Almost a quarter century ago, I read a paper in PNAS on statistics by Peter Donnelly and David Balding on how to interpret DNA forensic evidence. I had studied a little statistics in my intercalated degree but a sentence from this paper made me sit up

We argue that the mode of statistical inference which seems to underlie the arguments of some authors, based on a hypothesis testing framework, is not appropriate for forensic identification.

The paper itself was remarkably clear even to somebody with little mathematics, and unpicking it signalled that I knew even less than I thought I knew. Several years later, it prompted me to go back and try and re-learn what little mathematics I had grasped at school, so that I might appreciate some modern genetics (and medical statistics) a little better.

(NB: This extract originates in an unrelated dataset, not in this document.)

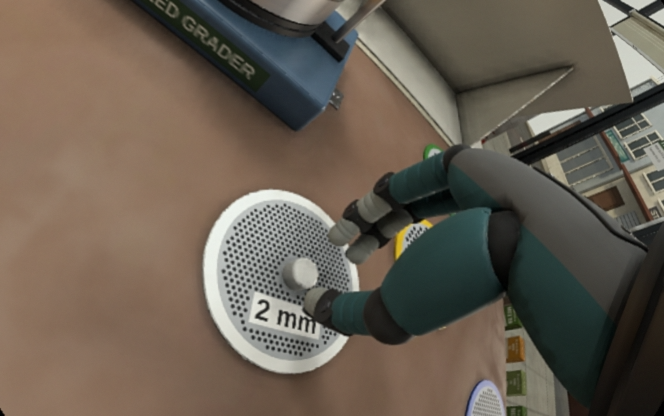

Learning mathematics is different form learning biology. The absence of a teacher is more of an issue, but there are lots of historical examples showing that a good ‘primer’ with questions and answers allows many children to develop, if not high level skills, a facility with numbers. (I am talking here about using mathematics as a toolbox to follow how one can solve well defined problems — not push back the frontiers). A key aspect of this is the nature of mathematical proof, and how well you can obtain feedback on your abilities by submitting to the discipline of simple exercises with unambiguous answers. I don’t think there is a direct equivalent to this in most of biology but in the process of writing this today I see there are workbooks for the Molecular Biology of the Cell textbook. No doubt they help, but the uniqueness of the correct answer in maths is a wonderful guide and fillip.

Story 3

I retired earlier this year (yes, thanks for asking, it’s wonderful), and one of the projects I had lined up was to learn a little more about a domain of human knowledge in which my ignorance had been bugging me for years. I had made some attempts in this area before — bought some books as an excuse for lack of effort — but had failed. I had found an excellent primer (in fact I bought it ten or so years ago), but speaking of the present, I have to say that I find the task hard, very hard. For me, its tougher than intermediate mathematics, and although there are questions at the end of each chapters there are no given answers. This is not a criticism of the book, but rather reflects the nature of the subject. A teacher or even a bunch of fellow masochists students would help greatly. I make progress, but some more pedagogical infrastructure would, I feel, push me around the winding path a little faster. So, for several months I have been plodding away, mostly being disciplined, but because I have other things to do, occasionally falling off the wagon (indeed I note that I can multitask by falling off several wagons simultaneously).

All three stories are germane to how I think about undergraduate medical education and how it is far too wasteful and expensive. As for the how, that I must leave for another day very soon. Even without an exam in sight, I have to get some studying done. Spaced recall and immersion is the student’s friend.